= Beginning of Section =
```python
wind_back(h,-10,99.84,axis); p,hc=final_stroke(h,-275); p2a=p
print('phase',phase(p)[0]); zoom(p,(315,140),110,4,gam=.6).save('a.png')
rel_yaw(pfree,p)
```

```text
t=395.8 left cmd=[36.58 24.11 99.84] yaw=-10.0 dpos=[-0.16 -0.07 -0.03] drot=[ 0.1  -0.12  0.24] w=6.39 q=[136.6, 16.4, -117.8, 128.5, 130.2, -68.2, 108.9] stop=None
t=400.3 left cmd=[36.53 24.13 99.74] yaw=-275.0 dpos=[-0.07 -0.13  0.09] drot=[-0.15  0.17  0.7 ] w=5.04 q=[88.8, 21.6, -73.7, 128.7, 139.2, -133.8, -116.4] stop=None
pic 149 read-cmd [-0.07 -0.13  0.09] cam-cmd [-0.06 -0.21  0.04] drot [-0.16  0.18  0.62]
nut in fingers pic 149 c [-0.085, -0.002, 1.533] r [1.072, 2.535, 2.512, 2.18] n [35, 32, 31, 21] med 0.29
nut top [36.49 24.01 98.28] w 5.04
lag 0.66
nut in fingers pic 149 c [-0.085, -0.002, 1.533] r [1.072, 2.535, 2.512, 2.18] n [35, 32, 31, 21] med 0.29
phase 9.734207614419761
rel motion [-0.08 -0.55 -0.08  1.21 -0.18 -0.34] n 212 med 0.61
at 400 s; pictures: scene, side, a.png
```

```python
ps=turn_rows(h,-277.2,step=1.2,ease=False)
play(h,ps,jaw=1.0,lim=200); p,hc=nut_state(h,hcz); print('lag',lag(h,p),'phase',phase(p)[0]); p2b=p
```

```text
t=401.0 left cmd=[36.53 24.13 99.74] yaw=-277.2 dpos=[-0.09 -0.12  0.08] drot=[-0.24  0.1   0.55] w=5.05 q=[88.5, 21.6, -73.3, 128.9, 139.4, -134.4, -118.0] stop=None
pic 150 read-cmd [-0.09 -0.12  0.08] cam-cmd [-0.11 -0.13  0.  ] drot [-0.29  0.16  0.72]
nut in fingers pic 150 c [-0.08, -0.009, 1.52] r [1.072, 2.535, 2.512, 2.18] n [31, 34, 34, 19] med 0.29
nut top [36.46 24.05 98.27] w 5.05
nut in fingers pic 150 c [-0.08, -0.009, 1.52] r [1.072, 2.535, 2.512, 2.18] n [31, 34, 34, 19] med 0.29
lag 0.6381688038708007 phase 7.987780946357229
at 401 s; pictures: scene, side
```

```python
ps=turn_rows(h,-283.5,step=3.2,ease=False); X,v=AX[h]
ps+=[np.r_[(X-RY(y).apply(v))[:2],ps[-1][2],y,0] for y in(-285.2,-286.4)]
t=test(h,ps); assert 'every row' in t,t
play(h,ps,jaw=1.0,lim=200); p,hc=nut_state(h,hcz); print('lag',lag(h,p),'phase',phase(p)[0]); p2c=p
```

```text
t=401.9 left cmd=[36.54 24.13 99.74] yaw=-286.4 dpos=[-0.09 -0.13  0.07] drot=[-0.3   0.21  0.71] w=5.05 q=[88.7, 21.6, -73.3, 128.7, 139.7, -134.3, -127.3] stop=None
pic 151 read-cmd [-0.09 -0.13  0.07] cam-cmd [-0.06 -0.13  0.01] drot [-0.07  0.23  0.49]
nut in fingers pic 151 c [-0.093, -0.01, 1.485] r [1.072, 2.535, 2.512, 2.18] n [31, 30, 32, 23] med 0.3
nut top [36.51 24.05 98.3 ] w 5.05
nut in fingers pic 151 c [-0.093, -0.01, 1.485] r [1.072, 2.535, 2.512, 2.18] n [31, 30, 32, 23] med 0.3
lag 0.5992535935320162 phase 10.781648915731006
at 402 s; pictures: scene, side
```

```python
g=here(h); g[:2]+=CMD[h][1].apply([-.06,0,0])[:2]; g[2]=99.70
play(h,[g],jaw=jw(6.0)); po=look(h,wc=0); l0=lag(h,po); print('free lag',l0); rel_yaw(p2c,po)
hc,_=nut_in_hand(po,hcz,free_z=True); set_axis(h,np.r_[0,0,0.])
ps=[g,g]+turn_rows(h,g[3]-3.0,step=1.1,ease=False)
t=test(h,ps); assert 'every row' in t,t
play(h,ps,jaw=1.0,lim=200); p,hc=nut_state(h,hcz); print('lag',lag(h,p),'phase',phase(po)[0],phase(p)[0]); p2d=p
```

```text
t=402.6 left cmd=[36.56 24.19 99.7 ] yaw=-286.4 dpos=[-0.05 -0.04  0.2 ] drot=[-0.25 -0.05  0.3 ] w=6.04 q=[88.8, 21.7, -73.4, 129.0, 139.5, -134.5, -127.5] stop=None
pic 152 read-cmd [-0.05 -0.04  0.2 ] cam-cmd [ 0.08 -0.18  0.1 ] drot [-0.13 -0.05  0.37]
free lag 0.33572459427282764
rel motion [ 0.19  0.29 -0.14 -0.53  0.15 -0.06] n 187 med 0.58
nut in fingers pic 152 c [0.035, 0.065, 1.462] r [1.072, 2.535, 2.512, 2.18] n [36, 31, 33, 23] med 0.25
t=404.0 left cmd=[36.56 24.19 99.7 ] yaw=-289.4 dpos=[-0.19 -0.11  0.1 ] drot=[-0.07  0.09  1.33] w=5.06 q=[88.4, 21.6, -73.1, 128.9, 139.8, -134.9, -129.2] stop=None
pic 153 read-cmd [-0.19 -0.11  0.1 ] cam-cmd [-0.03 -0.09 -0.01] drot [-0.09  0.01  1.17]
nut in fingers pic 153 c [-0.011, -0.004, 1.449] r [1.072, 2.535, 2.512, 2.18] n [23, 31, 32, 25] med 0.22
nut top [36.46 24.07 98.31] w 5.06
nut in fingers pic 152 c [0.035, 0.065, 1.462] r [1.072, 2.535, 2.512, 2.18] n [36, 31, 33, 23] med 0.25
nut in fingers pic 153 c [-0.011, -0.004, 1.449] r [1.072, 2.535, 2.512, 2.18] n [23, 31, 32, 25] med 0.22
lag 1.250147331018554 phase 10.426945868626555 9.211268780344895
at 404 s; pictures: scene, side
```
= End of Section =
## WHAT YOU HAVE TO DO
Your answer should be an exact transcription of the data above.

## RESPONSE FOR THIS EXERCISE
```python
wind_back(h,-10,99.84,axis); p,hc=final_stroke(h,-275); p2a=p
print('phase',phase(p)[0]); zoom(p,(315,140),110,4,gam=.6).save('a.png')
rel_yaw(pfree,p)
```

```text
t=395.8 left cmd=[36.58 24.11 99.84] yaw=-10.0 dpos=[-0.16 -0.07 -0.03] drot=[ 0.1  -0.12  0.24] w=6.39 q=[136.6, 16.4, -117.8, 128.5, 130.2, -68.2, 108.9] stop=None
t=400.3 left cmd=[36.53 24.13 99.74] yaw=-275.0 dpos=[-0.07 -0.13  0.09] drot=[-0.15  0.17  0.7 ] w=5.04 q=[88.8, 21.6, -73.7, 128.7, 139.2, -133.8, -116.4] stop=None
pic 149 read-cmd [-0.07 -0.13  0.09] cam-cmd [-0.06 -0.21  0.04] drot [-0.16  0.18  0.62]
nut in fingers pic 149 c [-0.085, -0.002, 1.533] r [1.072, 2.535, 2.512, 2.18] n [35, 32, 31, 21] med 0.29
nut top [36.49 24.01 98.28] w 5.04
lag 0.66
nut in fingers pic 149 c [-0.085, -0.002, 1.533] r [1.072, 2.535, 2.512, 2.18] n [35, 32, 31, 21] med 0.29
phase 9.734207614419761
rel motion [-0.08 -0.55 -0.08  1.21 -0.18 -0.34] n 212 med 0.61
at 400 s; pictures: scene, side, a.png
```

```python
ps=turn_rows(h,-277.2,step=1.2,ease=False)
play(h,ps,jaw=1.0,lim=200); p,hc=nut_state(h,hcz); print('lag',lag(h,p),'phase',phase(p)[0]); p2b=p
```

```text
t=401.0 left cmd=[36.53 24.13 99.74] yaw=-277.2 dpos=[-0.09 -0.12  0.08] drot=[-0.24  0.1   0.55] w=5.05 q=[88.5, 21.6, -73.3, 128.9, 139.4, -134.4, -118.0] stop=None
pic 150 read-cmd [-0.09 -0.12  0.08] cam-cmd [-0.11 -0.13  0.  ] drot [-0.29  0.16  0.72]
nut in fingers pic 150 c [-0.08, -0.009, 1.52] r [1.072, 2.535, 2.512, 2.18] n [31, 34, 34, 19] med 0.29
nut top [36.46 24.05 98.27] w 5.05
nut in fingers pic 150 c [-0.08, -0.009, 1.52] r [1.072, 2.535, 2.512, 2.18] n [31, 34, 34, 19] med 0.29
lag 0.6381688038708007 phase 7.987780946357229
at 401 s; pictures: scene, side
```

```python
ps=turn_rows(h,-283.5,step=3.2,ease=False); X,v=AX[h]
ps+=[np.r_[(X-RY(y).apply(v))[:2],ps[-1][2],y,0] for y in(-285.2,-286.4)]
t=test(h,ps); assert 'every row' in t,t
play(h,ps,jaw=1.0,lim=200); p,hc=nut_state(h,hcz); print('lag',lag(h,p),'phase',phase(p)[0]); p2c=p
```

```text
t=401.9 left cmd=[36.54 24.13 99.74] yaw=-286.4 dpos=[-0.09 -0.13  0.07] drot=[-0.3   0.21  0.71] w=5.05 q=[88.7, 21.6, -73.3, 128.7, 139.7, -134.3, -127.3] stop=None
pic 151 read-cmd [-0.09 -0.13  0.07] cam-cmd [-0.06 -0.13  0.01] drot [-0.07  0.23  0.49]
nut in fingers pic 151 c [-0.093, -0.01, 1.485] r [1.072, 2.535, 2.512, 2.18] n [31, 30, 32, 23] med 0.3
nut top [36.51 24.05 98.3 ] w 5.05
nut in fingers pic 151 c [-0.093, -0.01, 1.485] r [1.072, 2.535, 2.512, 2.18] n [31, 30, 32, 23] med 0.3
lag 0.5992535935320162 phase 10.781648915731006
at 402 s; pictures: scene, side
```

```python
g=here(h); g[:2]+=CMD[h][1].apply([-.06,0,0])[:2]; g[2]=99.70
play(h,[g],jaw=jw(6.0)); po=look(h,wc=0); l0=lag(h,po); print('free lag',l0); rel_yaw(p2c,po)
hc,_=nut_in_hand(po,hcz,free_z=True); set_axis(h,np.r_[0,0,0.])
ps=[g,g]+turn_rows(h,g[3]-3.0,step=1.1,ease=False)
t=test(h,ps); assert 'every row' in t,t
play(h,ps,jaw=1.0,lim=200); p,hc=nut_state(h,hcz); print('lag',lag(h,p),'phase',phase(po)[0],phase(p)[0]); p2d=p
```

```text
t=402.6 left cmd=[36.56 24.19 99.7 ] yaw=-286.4 dpos=[-0.05 -0.04  0.2 ] drot=[-0.25 -0.05  0.3 ] w=6.04 q=[88.8, 21.7, -73.4, 129.0, 139.5, -134.5, -127.5] stop=None
pic 152 read-cmd [-0.05 -0.04  0.2 ] cam-cmd [ 0.08 -0.18  0.1 ] drot [-0.13 -0.05  0.37]
free lag 0.33572459427282764
rel motion [ 0.19  0.29 -0.14 -0.53  0.15 -0.06] n 187 med 0.58
nut in fingers pic 152 c [0.035, 0.065, 1.462] r [1.072, 2.535, 2.512, 2.18] n [36, 31, 33, 23] med 0.25
t=404.0 left cmd=[36.56 24.19 99.7 ] yaw=-289.4 dpos=[-0.19 -0.11  0.1 ] drot=[-0.07  0.09  1.33] w=5.06 q=[88.4, 21.6, -73.1, 128.9, 139.8, -134.9, -129.2] stop=None
pic 153 read-cmd [-0.19 -0.11  0.1 ] cam-cmd [-0.03 -0.09 -0.01] drot [-0.09  0.01  1.17]
nut in fingers pic 153 c [-0.011, -0.004, 1.449] r [1.072, 2.535, 2.512, 2.18] n [23, 31, 32, 25] med 0.22
nut top [36.46 24.07 98.31] w 5.06
nut in fingers pic 152 c [0.035, 0.065, 1.462] r [1.072, 2.535, 2.512, 2.18] n [36, 31, 33, 23] med 0.25
nut in fingers pic 153 c [-0.011, -0.004, 1.449] r [1.072, 2.535, 2.512, 2.18] n [23, 31, 32, 25] med 0.22
lag 1.250147331018554 phase 10.426945868626555 9.211268780344895
at 404 s; pictures: scene, side
```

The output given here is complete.